A glance at the way the right sees the coming culture wars shows how wrong Sparrow is. Quite apart from the fact that the gender make-up of the key decision-making body of the land is more than a symbolic issue, the very idea that the symbolic content of politics can somehow be divorced from the material aspects seems mistaken, almost quaint.
The right understands that symbols are every bit as important as policy details – much more important, in fact. That’s why the Abbott Government and its right-wing cheerleaders are pursuing the climate scientists with such vigour. The right knows that our disintegrating global environment is the largest challenge to the hegemony of capital since Marx. Climate change questions the very fundamentals of neoliberal ideology, including the centrality of economic growth and the idea – explicit in the tenets of monotheistic religions like Christianity – that the natural environment is a resource that exists for the beneficial exploitation of humans.
Right-wingers know they’ve rejoined battle. They’re itching for a fight they think they can win. A typically grandiloquent article today from Nick Cater, who is leaving The Australian, illustrates the point. “The Left will have to man up if it intends to fight back,” Cater intones, with apparently unconscious paternalism, “for the momentum is running against progressive conformity.” For Cater, “the dismissal of Flannery” signals that Tony Abbott’s government “will not bow to political correctness and has little time for the nanny state.”

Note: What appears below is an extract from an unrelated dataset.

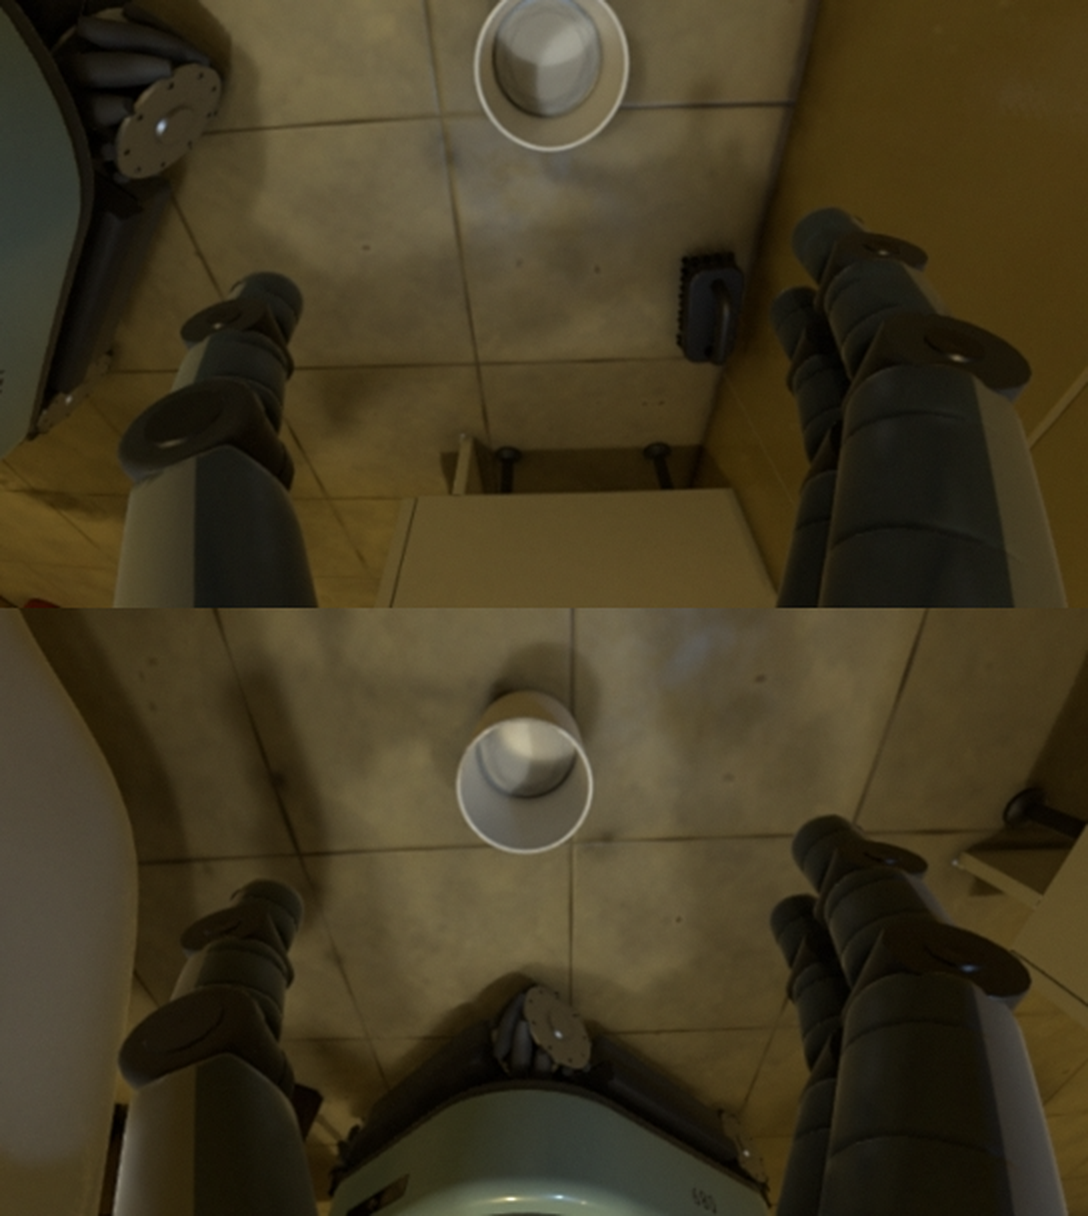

Like it or not, the next three years will see bitter battles over culture, the humanities and science. If the left decides not to fight them, they are battles that will be certainly be lost.
As it turns out, I think the left will fight. Indeed, the next three years are likely to see a much wider and more effective mobilisation of progressive sentiment than Tony Abbott and the tacticians at Crosby Textor may have bargained for.
In that respect, this morning’s announcement of the rebirth of the Climate Commission as the crowd-funded and independent Climate Council is a straw in the wind. Only days after its abolition, Flannery and his colleagues at the Commission have reconstituted themselves with the help of a groundswell of community support. As independent analysts, they loom as far more effective critics of Greg Hunt and Tony Abbott’s risible Direct Action policy than they would have been while still formally part of the government.
The rebirth of the Climate Council could not have occurred with anything like this speed and flexibility in the Howard years. It is a sign that the tools for community opposition to Tony Abbott’s agenda are effective and potentially highly disruptive. Like many a general before him, Abbott may soon realise that getting into a culture war is much easier than getting out.